I also received financial support through Patreon, which helped a lot to continue the legal battle. Censorship, banking problems, and professional exclusion have real consequences. When strangers decide to help you carry that burden, it gives you strength. It reminded me that I was not alone, that many people across the West see what is happening, and that this fight is much larger than my personal case. It gave me a new breath.

LSN: In your opinion, why are questions relating to immigration and women’s security often so politically sensitive?

Because these questions touch the very heart of the ideological system that has shaped Western Europe for decades. In many European countries, anti-racist ideology has become a kind of official religion. It teaches Europeans to see their own people, their own history, and their own instincts of self-preservation with suspicion. Any attempt to defend their identity is immediately interpreted as hatred.

There is also a deep sense of guilt linked to colonial history. European peoples have been taught to believe that they owe the rest of the world an endless debt, and that any restriction on immigration would be a form of cruelty or moral failure. This guilt has become politically paralyzing.

I would also speak of a form of ethno-masochism: the idea that Europeans must constantly apologize for existing, and sacrifice their own security, their own cohesion, sometimes even their own daughters, in order to prove that they are not racist.

At the same time, many Europeans have lost the natural sense of belonging to a historical community. They no longer think in terms of transmission, continuity, or collective survival. So when someone says, “We have the right to protect our women, our borders, our way of life,” it sounds almost shocking to them, even though it should be the most basic political instinct. Europeans are forced to defend the ideology they have been taught no matter the cost, instead of the reality they can see and experience.

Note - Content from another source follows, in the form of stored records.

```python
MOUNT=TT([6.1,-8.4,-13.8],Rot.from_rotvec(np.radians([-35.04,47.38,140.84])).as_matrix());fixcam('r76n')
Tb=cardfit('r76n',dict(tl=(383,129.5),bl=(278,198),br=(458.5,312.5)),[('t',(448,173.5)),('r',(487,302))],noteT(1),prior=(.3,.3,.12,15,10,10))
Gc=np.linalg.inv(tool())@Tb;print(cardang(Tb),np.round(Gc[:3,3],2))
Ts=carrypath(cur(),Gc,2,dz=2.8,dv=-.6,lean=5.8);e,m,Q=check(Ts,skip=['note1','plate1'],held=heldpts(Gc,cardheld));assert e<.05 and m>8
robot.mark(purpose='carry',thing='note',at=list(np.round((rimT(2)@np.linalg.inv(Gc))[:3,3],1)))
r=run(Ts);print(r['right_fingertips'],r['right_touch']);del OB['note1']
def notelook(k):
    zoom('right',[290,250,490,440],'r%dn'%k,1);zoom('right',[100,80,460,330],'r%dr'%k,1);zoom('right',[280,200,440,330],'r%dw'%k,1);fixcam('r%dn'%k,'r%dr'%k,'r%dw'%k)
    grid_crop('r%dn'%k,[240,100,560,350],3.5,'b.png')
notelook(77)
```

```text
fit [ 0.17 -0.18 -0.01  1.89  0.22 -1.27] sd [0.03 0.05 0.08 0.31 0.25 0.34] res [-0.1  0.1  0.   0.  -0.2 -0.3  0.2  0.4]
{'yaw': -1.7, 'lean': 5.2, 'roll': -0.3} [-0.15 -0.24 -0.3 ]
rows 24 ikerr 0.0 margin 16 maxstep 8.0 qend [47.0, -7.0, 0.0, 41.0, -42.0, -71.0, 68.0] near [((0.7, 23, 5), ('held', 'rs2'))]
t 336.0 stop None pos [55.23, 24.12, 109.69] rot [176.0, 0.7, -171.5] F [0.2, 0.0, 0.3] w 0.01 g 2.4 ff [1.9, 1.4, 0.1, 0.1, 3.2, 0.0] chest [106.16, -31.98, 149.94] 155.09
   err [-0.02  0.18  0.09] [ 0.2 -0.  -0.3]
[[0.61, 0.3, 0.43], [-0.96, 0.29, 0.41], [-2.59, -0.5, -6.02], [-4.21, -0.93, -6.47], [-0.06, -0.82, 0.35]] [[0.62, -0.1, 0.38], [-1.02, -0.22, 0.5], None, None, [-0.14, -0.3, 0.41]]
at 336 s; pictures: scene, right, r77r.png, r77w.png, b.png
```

LSN: What reforms would you like to see to increase safety in France?

The central word is remigration. I believe it is the only serious long-term solution.

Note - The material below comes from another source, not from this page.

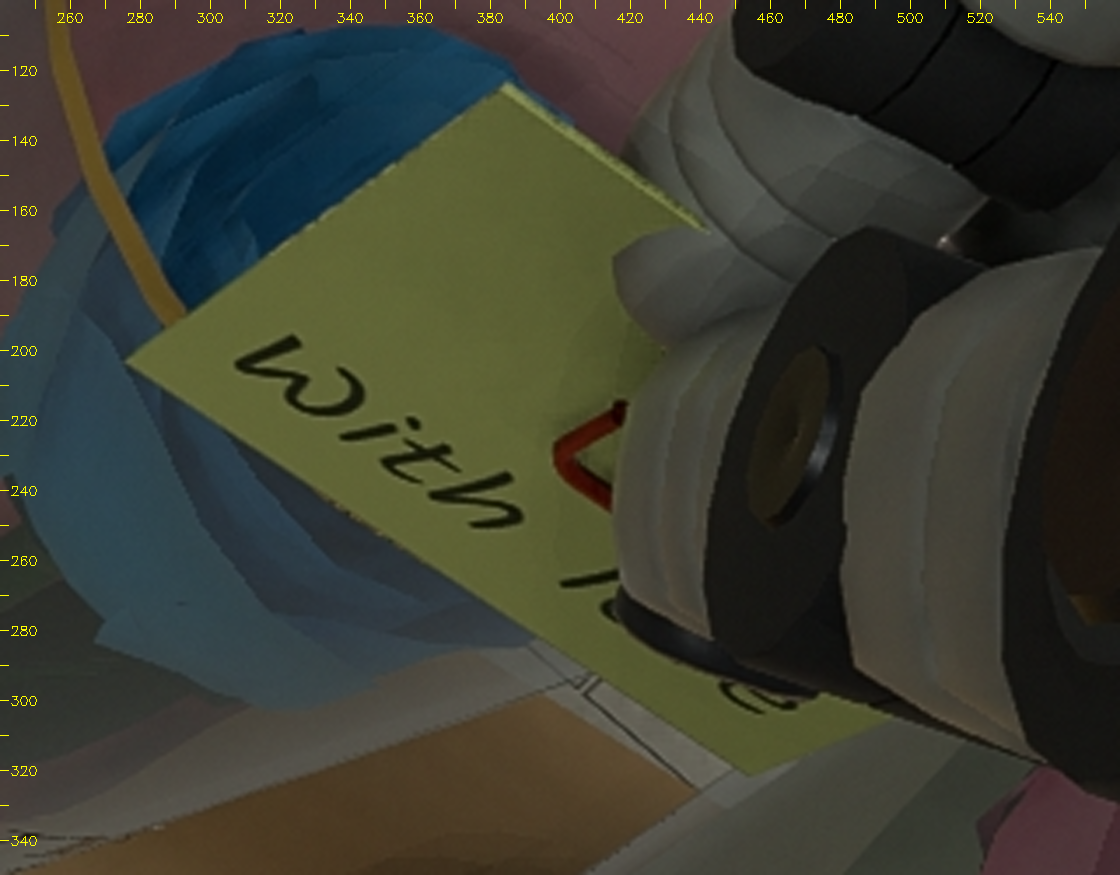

Integration or assimilation have become largely disconnected from reality. It is no longer possible as a global answer to a demographic phenomenon of this magnitude. France receives hundreds of thousands of legal entries every year, not even counting illegal immigration. We are speaking of more than 500,000 entries per year, the equivalent, in scale, of the population of the fifth biggest city in France, which is Nice. A country cannot absorb such numbers indefinitely, especially when many of those arriving do not share its civilizational codes.

So, the first reform would be to stop the flow: strict border control, the end of mass immigration, the systematic expulsion of illegal immigrants, foreign criminals, and people under deportation orders. But stopping new arrivals is not enough. We also need an organized policy of return. Remigration means using legal, diplomatic, economic, and administrative tools to encourage or require the departure of those who have no legitimate reason to remain in France.

If France wants to remain France, it must recover the right to decide who belongs here. Otherwise, we will merely continue to manage the negative consequences of a policy that no longer has the consent of the French people. If we don’t do that, we must accept the gradual disintegration of our country and the loss of our identity.

Remigration is the only realistic answer.

LSN: Large Italian cities such as Rome, Milan, Genoa, and Bologna have now been devastated by crime caused by immigrants, especially those who are “irregular.” Immigrants – according to surveys – make up about 9 percent of Italy’s total population. I don’t think the situation in France is any different. So you believe remigration is feasible. How?

Yes, I believe remigration is feasible, but only with real political will and political courage. The question is not whether it is technically possible. States already have laws, police forces, diplomatic tools to execute such a project. The real question is whether political leaders are ready to use them.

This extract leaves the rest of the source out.